2. ОТЕЦ ВСЕХ ДОМОВ И МАТЬ ВСЕХ ЛЕСТНИЦ
Я всегда считал себя атеистом. И учеником в школе был послушным, почти примерным, хорошо усвоил, что может быть, а чего быть не должно. Потому-то все рассказанное отцом я воспринял как шутку. Шутливую сказку, если точнее. Нет, все-таки вру. Сказки сказками, но небоскребы за окном, фирменная электроника и роскошный зал в недрах родной коммуналки существовали на самом деле. Это была не шутка и не сказка, а невероятная история типа легенд о Бермудском треугольнике, снежном человеке и Лох-Несском чудовище. С той только разницей, что из категории скептиков-слушателей я резко перескочил в очень малочисленную и очень привилегированную категорию случайных очевидцев чуда. Мне все еще не удавалось воспринимать себя непосредственным участником событий.

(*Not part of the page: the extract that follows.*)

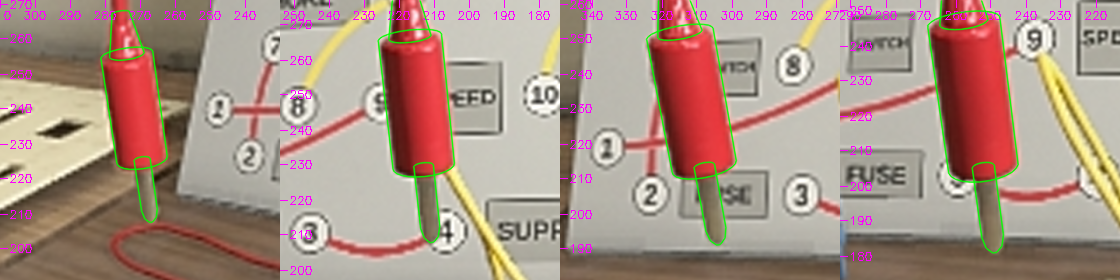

История, рассказанная отцом, имела древние корни, теряющиеся в глубине веков. Героем этой истории был Дом. Я жил не в обыкновенном здании, построенном на каком-то конкретном месте раз и… на сто-двести лет. Дом был стар и испытывал охоту перемене мест. Когда и где он возник — неизвестно. Отец (без особой уверенности) помнил такие этапы его размещения: Вавилон, Тир, Рим, Константинополь, Мадрид, Лондон. Как правило, Дом находился в самом передовом для своего времени городе (европейской цивилизации). Лондон был покинут в середине прошлого века, а основными кандидатами выдвигались многообещающие Берлин, Петербург, Нью-Йорк. Петербург победил. Как происходил перенос Дома, было для отца загадкой. Ну, а с местными властями проблем не возникало ни в Вавилоне, ни в Константинополе, ни у нас. Штука, кстати, даже более для меня загадочная, чем способность к перебазированию.

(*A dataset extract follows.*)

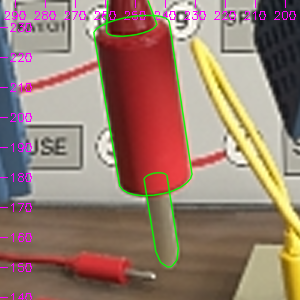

Кто и как становился жильцами Дома, отец мне не сказал, намекнув лишь, что наша простая русская фамилия Кононов произошла от английского (или шотландского) имени Конан, после чего я почувствовал себя едва ли ни племянником Конан Дойля. Но пользоваться благами Дома могли только его коренные жильцы (мать моя таковой не была) и то разными благами, в зависимости от этажа.
Блага были серьезными. Действительно, и коронованные особы, и сверхбогачи рядом с жильцами Дома выглядели не такими уж могущественными.
Во-первых, Дом позволял жильцам попасть в любое место мира, где находились хоть какие-то здания. Достаточно было, спускаясь по лестнице, четко представить картину, ожидающую тебя на выходе из подъезда. Открытки и фотографии в этом здорово помогали. Они изображали улицы и площади городов, где жилец Дома никогда не был, но куда хотел попасть. Легко выполнялось и обратное. Зайдя в любое здание мира, обитатель Дома мог подниматься по лестнице и представлять, что следующий пролет — это уже его лестница, широкая, чистая, с решеткой, украшенной маленькими литыми собачьими головками. Если не после первого, так после второго поворота путешественник возвращался домой. Отец сообщил, что возвращение — процедура самая трудная для начинающих, давит отдаленность от родных мест. Ему, в свое время, даже рекомендовали нечто вроде простейшей молитвы для концентрации внимания: «Отец всех домов, Мать всех лестниц, помогите мне!»